The Importance of Fully Formed Mythic Structures in Mystic Experiences
The podcast discusses the importance of having a fully formed mythic structure to accompany rapturous experiences. While some argue that psychedelic facilitators shouldn't impose their worldview on patients, the podcast suggests that a coherent mythic structure is essential for understanding and navigating the mystic experience. It provides a framework for recognizing and interacting with animate forces, creating a harmonious relationship with nature. The absence of a fully formed mythosphere in modern mysticism leads to chaotic and self-centered experiences that reinforce late capitalist ideology. The podcast highlights the need for a grand mythic narrative that can revitalize culture and foster a deeper connection with the natural world.

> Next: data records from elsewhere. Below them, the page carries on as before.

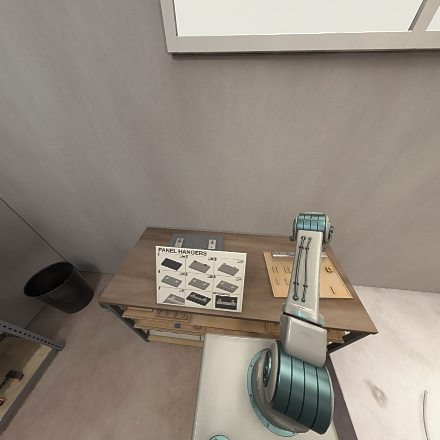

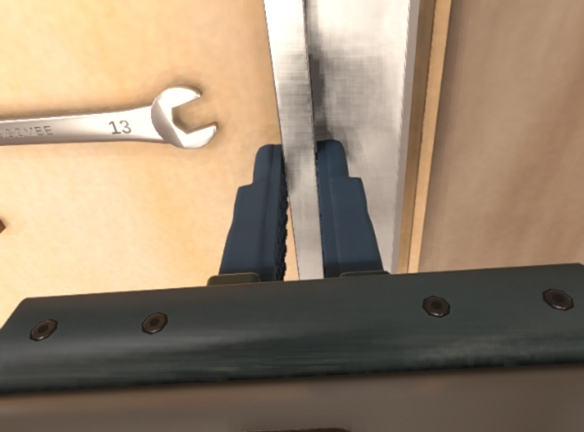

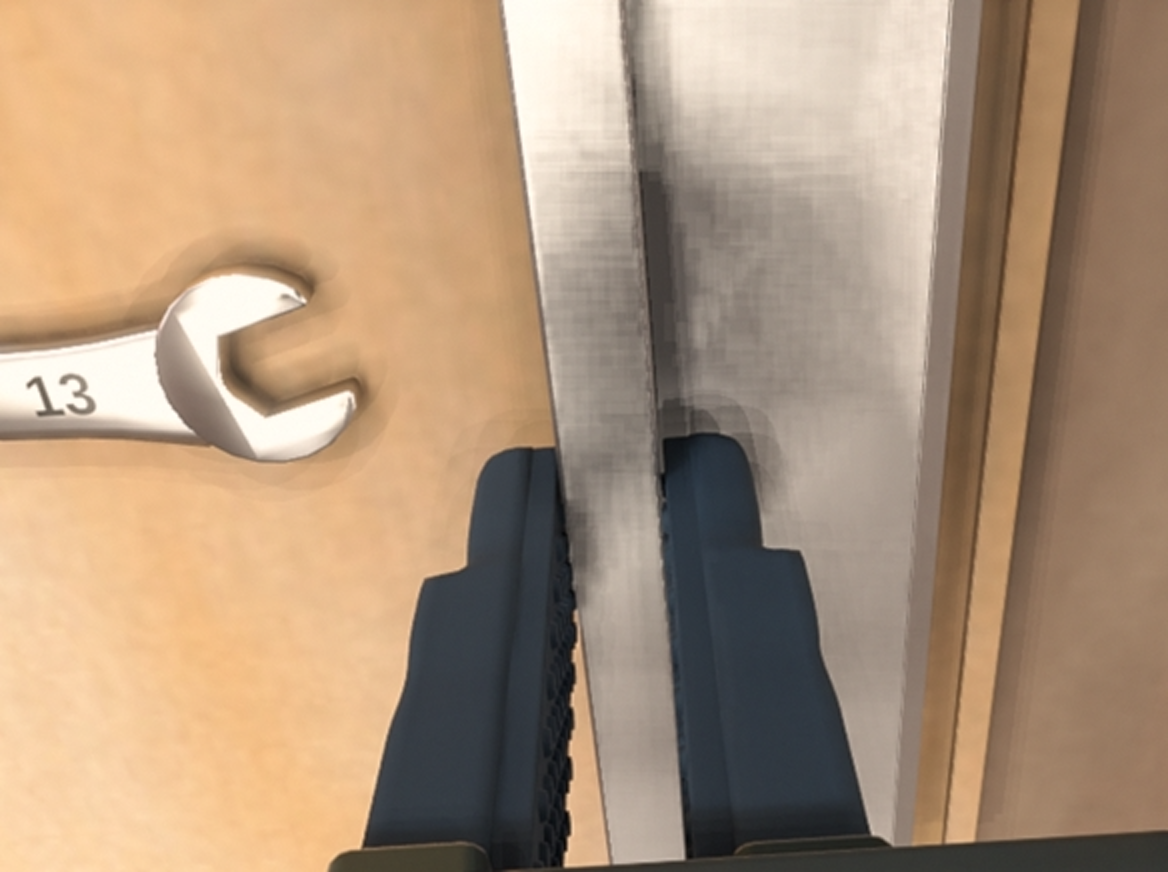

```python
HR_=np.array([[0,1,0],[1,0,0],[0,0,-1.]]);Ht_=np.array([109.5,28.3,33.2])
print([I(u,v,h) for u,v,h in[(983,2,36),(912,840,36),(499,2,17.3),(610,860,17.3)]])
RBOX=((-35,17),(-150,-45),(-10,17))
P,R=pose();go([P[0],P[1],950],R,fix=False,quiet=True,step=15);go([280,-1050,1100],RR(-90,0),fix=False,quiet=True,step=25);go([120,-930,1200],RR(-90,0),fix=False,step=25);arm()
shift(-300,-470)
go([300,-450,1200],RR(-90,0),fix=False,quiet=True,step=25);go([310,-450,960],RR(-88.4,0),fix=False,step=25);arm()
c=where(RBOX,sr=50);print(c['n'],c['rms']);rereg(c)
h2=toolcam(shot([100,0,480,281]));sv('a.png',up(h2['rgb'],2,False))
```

The Alignment of Brain Chemistry and the Mythosphere
The podcast explores the relationship between brain chemistry and the mythosphere. It questions the notion that trance experiences and the perception of animate beings are mere hallucinations or random phenomena. Instead, it argues that these experiences mirror the vibrational dynamics of creation and the configurations found in the outer world. The podcast advocates for the creation of a mythic geography that aligns the inner and outer worlds, allowing for a coherent understanding and interaction with forces and entities. By embracing the mythic narrative and acknowledging the existence of non-human persons, individuals can navigate the world with a deeper sense of harmony and purpose.
Modern studies of mystic states focus on the 'ineffability' of the ecstatic experience — the impossibility of explaining what the experience was like. Yet mystic experience might be indescribable in modern culture simply because we’ve failed to culturally describe it. For those cultures historically who tread the mystic space with great regularity, there’s nothing indescribable about it. Mystic unity has been mapped. The people who have tread its spaces for thousands of years describe in scintillating detail landscapes, architectures, points, vortexes, luminosities, mandala-like configurations, all alive with animate entities. And these geographies are not simply described as personal visions, but as tangible externally existing landscapes that others can visit too. So where do such mystic scapes live? Are they a function of brain chemistry? An externally existing reality? An overlap of individual consciousness and the external world? All of the above? This episode unpacks the articulated geographies of mystic states and looks at the mystic experience beyond 'just brain chemistry' but rather as a state of alignment to greater patterns and forces that already exist within nature, forces that shaped our biology to begin with. Within this ongoing relationality, art, ritual, story, and song, work together to create a fully formed mythic structure through which human beings contextualize the world, and in an age of decontextualization and fragmentation, this mythic structure is as vitally important to the human bodymind as it has ever been.